Als u zelf naar de wc kunt, krijgt u van de verpleegkundige een po of urinaal. De verpleegkundige meet na het plassen hoeveel plas daarin zit. Dat zetten we op de vochtbalans.

Heeft u een katheter? Dan loopt de plas via een slangetje in uw blaas naar een opvangzak. De verpleegkundige leegt deze zak regelmatig en schrijft dan op hoeveel plas in de zak zit.

Infuus

Krijgt u vloeistof of voeding via een infuus? Dan houdt de verpleegkundige dit bij op de vochtlijst. U hoeft hier zelf niet aan te denken.

Neus-maagsonde

Soms is het nodig dat u extra voeding krijgt. Bijvoorbeeld omdat u moet aansterken. U krijgt dan voeding binnen via een neus-maagsonde. Dit is een slangetje dat via uw neus naar uw maag loopt. We kunnen de neus-maagsonde ook gebruiken om uw maag leeg te houden. Dit gebeurt als de maag de inhoud zelf niet kan verwerken. Dit heeft allemaal invloed op uw vochtbalans. De verpleegkundige houdt alles rondom de neus-maagsonde bij op de vochtlijst.

Vochtbeperking

Een vochtbeperking betekent dat u maar een bepaalde hoeveelheid per dag mag drinken. Dit is bijvoorbeeld nodig als uw hart en nieren de hoeveelheid vocht anders niet goed kunnen verwerken.

Heeft u problemen met de vochtbeperking? Bespreek dit dan met de verpleegkundige of voedingsassistent. Samen kunt u naar een oplossing zoeken.

Tip: ijsklontjes in een klein laagje water of limonade nemen uw dorst weg. Vraag er gerust naar.

Wegen

Soms wegen we u ook om de vochtbalans bij te houden. De verpleegkundige weegt u dan iedere dag om dezelfde tijd.

  • Als u niet zwaarder wordt, is uw vochtbalans in orde.
  • Neemt uw gewicht toe? Dan houdt u waarschijnlijk vocht vast.
  • Neemt uw gewicht af? Dan verliest u meer vocht dan u binnenkrijgt.

We kijken dan dus naar uw gewicht om te zien of we de behandeling moeten aanpassen.

Turflijst vochtinname

In overleg met de verpleegkundige kunt u ook zelf de vochtbalans bijhouden. U turft dan op een lijst wat u drinkt en eet aan yoghurt, vla, pap en vruchtenmoes. Aan het einde van iedere dienst maakt de verpleegkundige samen met u de lijst compleet.
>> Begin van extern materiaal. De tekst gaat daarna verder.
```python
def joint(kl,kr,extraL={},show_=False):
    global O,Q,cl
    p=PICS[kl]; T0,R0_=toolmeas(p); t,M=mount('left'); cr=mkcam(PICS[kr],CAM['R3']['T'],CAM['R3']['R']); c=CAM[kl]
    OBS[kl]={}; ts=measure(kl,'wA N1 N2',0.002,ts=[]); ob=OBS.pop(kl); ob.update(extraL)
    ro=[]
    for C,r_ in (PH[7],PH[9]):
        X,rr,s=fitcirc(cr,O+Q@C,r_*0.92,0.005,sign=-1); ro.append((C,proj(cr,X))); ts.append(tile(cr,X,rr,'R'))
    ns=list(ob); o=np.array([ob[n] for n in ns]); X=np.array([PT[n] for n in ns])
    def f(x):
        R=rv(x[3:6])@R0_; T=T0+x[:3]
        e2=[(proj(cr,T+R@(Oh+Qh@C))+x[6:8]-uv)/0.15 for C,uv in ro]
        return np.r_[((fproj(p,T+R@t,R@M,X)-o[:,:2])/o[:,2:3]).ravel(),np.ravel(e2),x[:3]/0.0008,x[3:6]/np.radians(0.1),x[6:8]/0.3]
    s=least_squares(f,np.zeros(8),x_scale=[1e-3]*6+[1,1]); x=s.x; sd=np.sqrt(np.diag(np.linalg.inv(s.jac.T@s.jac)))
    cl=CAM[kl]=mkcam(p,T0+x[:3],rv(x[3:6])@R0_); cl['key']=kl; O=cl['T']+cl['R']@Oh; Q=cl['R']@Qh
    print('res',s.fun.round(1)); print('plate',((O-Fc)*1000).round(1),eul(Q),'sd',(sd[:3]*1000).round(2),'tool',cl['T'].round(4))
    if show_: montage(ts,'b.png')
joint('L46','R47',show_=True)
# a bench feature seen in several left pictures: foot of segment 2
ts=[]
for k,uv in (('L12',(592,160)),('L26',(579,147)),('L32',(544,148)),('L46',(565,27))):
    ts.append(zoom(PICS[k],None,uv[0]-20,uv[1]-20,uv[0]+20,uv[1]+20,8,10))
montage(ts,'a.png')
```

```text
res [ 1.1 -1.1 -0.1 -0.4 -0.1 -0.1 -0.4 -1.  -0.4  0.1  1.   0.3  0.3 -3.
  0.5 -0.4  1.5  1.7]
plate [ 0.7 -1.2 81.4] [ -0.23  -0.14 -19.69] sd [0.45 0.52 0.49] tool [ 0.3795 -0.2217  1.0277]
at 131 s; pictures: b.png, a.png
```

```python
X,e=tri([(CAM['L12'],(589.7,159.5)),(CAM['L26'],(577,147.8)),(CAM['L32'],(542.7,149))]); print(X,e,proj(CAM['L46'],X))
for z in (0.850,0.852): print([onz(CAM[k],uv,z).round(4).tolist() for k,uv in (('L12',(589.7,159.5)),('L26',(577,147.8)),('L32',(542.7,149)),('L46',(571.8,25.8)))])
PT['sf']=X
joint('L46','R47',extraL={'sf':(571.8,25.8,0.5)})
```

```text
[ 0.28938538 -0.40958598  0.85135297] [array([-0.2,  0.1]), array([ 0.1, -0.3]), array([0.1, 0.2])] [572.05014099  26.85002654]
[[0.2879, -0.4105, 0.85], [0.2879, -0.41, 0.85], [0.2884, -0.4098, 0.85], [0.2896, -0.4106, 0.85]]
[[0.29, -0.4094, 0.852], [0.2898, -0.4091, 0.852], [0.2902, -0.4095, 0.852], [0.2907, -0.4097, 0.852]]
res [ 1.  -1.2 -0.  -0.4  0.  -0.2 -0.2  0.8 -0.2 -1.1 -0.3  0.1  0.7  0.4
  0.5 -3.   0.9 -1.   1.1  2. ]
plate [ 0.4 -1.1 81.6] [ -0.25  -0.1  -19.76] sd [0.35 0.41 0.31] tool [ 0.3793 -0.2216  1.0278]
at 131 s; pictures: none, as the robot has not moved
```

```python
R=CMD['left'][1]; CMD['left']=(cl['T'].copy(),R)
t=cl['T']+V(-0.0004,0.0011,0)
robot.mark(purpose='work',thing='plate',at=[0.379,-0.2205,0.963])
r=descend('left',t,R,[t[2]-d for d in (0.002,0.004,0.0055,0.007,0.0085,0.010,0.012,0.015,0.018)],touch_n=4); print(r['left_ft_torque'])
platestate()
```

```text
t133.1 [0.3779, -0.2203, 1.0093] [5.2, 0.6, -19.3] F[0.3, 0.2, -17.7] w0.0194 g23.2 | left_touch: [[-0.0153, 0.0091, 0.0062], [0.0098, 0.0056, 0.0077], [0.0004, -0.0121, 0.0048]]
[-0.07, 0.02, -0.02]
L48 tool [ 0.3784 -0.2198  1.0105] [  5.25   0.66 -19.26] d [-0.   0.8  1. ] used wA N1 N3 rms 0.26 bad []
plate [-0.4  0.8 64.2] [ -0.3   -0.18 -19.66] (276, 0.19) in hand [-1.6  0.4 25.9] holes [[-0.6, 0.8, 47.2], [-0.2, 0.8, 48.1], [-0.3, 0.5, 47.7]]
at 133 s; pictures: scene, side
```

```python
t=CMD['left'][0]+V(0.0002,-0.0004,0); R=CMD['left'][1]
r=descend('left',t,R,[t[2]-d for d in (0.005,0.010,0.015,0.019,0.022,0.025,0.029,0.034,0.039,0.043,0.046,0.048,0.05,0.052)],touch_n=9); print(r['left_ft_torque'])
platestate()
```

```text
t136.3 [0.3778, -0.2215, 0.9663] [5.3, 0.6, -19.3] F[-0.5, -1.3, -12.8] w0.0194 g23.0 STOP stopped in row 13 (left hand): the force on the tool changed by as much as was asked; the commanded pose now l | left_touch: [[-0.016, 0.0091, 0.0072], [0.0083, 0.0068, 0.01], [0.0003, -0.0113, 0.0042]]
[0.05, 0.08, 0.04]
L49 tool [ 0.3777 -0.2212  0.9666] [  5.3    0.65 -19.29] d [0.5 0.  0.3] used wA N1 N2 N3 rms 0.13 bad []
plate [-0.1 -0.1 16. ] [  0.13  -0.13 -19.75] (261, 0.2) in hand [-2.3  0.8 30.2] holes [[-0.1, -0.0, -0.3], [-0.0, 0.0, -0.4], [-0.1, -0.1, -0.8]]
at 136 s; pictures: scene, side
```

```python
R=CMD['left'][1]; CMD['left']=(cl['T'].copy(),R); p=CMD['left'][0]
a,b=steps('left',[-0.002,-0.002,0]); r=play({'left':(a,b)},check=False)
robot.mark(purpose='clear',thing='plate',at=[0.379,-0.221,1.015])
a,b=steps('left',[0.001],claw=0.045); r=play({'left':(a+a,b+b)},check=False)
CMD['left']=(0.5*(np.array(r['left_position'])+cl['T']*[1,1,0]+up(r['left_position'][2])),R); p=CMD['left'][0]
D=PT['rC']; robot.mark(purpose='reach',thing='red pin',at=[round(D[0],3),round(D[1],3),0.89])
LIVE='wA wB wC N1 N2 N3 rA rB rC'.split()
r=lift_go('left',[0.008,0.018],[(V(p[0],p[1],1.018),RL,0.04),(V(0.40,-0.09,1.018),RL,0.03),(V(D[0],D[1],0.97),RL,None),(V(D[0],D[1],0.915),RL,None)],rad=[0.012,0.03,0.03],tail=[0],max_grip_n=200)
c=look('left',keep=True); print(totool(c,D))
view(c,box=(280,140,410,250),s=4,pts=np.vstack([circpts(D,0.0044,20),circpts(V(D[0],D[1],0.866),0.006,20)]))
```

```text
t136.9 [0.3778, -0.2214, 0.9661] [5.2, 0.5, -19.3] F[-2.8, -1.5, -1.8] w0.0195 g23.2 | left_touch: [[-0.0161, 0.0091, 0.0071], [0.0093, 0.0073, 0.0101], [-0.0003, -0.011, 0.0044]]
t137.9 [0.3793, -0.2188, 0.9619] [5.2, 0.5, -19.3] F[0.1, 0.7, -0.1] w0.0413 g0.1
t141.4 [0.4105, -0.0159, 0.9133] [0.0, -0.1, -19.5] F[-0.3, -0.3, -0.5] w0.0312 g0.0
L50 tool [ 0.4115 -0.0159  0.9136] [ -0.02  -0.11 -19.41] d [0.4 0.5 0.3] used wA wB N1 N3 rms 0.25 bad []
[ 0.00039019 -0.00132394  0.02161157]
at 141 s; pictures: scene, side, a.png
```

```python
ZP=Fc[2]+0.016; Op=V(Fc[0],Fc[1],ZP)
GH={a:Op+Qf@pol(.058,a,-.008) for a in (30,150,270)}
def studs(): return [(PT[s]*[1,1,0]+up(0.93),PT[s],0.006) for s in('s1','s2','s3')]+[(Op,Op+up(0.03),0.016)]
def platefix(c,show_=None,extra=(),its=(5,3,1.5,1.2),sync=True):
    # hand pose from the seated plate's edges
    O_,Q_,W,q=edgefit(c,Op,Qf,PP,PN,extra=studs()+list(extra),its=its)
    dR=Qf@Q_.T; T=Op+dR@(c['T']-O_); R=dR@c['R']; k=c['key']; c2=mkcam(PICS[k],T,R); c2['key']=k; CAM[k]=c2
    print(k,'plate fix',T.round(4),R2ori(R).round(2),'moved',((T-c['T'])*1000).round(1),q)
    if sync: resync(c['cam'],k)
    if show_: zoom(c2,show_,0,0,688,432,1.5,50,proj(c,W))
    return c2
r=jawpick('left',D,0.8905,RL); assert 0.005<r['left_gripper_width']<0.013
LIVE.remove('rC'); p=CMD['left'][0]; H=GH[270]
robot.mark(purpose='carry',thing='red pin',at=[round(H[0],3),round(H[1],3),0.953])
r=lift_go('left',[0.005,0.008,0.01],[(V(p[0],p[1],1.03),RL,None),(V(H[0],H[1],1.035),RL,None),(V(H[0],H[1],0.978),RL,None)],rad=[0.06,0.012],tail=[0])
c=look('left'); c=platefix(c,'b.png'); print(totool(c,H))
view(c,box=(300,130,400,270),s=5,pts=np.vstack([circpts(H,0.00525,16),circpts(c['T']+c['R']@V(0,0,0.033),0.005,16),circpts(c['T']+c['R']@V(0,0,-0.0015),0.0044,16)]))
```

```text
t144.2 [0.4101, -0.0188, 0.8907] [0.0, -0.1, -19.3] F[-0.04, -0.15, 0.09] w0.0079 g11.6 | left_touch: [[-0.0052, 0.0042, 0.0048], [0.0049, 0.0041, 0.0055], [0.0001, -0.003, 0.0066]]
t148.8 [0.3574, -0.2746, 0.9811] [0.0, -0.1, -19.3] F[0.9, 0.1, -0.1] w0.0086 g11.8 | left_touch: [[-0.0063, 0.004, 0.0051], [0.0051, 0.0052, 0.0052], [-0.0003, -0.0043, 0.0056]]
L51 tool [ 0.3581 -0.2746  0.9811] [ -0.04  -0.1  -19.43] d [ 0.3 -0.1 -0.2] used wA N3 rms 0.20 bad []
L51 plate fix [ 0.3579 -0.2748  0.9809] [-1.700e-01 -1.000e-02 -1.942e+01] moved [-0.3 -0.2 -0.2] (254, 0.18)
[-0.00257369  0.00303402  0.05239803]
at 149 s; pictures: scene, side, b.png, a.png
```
Zo zorgt u er samen met de verpleegkundige en voedingsassistent voor dat er een goede vochtbalans komt. Hieronder ziet u een voorbeeld van zo’n lijst:

Behandeling aanpassen

Een vochtbalans loopt 24 uur, van 00:00 uur tot 00:00 uur. Dus van middernacht tot middernacht. De arts bekijkt uw vochtbalans en past eventueel uw behandeling aan.

  • Als u meer drinkt dan plast, blijft er te veel vocht achter in uw lichaam. Dit noemen we een positieve vochtbalans. Hierdoor kunt u klachten krijgen. Bijvoorbeeld benauwdheid, opgezette enkels, voeten en handen en een opgezet gezicht.
  • Als u meer plast dan drinkt, blijft er te weinig vocht achter in uw lichaam. Dit noemen we een negatieve vochtbalans. U kunt dan uitdrogen. De klachten die hierbij horen zijn onder andere hoofdpijn, vermoeidheid en een droge en minder elastische huid.

Heeft u klachten? Geef dit dan door aan uw verpleegkundige of arts.